Vision has always been at the heart of serving God and doing His will. Proverbs 29:18 puts it this way: “Without a vision, the people perish.” In the Old Testament, the Prophets and the book of Daniel are all written from visions of God. But God also gives visions to individuals he calls, like Moses when he led the people of Israel, David when he slayed Goliath, Solomon when he built the Temple, and Nehemiah when he rebuilt the walls of Jerusalem. In the New Testament, Ananias was given a vision to go and heal Paul. Peter was given a vision of the unclean animals as a call to reach the Gentiles, Paul had a vision of a man from Macedonia calling him to minister there and the entire book of Revelation is a vision of the end times. So a God given vision has always been at the heart of doing the will of God. God’s vision takes us to new levels and challenges us to do new things we would not think to accomplish ourselves.

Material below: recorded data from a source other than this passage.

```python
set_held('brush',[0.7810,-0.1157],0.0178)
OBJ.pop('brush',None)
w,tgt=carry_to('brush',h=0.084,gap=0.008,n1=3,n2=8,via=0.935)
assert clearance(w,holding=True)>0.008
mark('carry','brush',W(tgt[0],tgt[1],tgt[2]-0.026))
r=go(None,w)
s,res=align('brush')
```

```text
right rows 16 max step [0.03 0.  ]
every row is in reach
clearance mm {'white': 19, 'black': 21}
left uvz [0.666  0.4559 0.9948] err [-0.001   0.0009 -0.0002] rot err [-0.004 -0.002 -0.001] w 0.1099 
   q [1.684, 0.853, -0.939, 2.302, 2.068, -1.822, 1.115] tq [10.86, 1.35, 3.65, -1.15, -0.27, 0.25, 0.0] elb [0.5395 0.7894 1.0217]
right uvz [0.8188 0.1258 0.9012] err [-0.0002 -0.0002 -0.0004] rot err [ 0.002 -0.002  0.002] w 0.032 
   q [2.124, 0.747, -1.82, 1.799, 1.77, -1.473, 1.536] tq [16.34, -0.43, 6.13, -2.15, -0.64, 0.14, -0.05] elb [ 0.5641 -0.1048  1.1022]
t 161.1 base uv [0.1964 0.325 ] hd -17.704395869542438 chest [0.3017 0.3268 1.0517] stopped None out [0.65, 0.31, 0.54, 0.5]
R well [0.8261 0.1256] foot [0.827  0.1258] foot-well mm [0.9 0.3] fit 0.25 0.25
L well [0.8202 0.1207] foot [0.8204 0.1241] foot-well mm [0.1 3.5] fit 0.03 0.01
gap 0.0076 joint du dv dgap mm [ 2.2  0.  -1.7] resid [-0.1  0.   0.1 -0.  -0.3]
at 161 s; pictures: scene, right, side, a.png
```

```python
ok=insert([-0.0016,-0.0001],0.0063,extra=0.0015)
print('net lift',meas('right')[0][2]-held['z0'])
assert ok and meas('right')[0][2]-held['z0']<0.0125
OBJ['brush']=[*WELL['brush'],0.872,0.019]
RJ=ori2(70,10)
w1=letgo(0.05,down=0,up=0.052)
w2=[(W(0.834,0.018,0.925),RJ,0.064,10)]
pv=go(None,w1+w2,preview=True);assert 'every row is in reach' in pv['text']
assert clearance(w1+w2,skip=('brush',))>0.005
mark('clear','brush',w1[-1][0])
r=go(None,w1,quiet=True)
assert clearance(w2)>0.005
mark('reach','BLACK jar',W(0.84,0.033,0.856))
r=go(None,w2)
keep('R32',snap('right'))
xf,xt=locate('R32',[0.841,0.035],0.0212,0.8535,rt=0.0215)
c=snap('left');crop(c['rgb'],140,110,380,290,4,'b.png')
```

So what is a vision? George Barna defines it as, "Vision for ministry is a clear mental image of a preferable future imparted by God to His chosen servants and is based upon an accurate understanding of God, self and circumstances." Vision is more than simply what could be. It’s something that must happen. Vision moves you from passive concern to action. It gives you a sense of urgency. Barna goes on to say, “Unless God’s people have a clear understanding of where they are headed, the probability of a successful journey is severely limited. Unless you attend to His call upon your life and ministry, you are likely to experience confusion, weariness, dissipation and impotence…..visionless congregations fail to experience spiritual and numerical growth.” So having the clarity of God’s vision is absolutely critical. Most churches know the Great Commission but they have fuzzy sight as to how the Great Commission is to be uniquely expressed and lived out in the church’s culture or its ministry context. Having clarity of God’s vision is absolutely critical if a church is fulfill God will and purpose for it.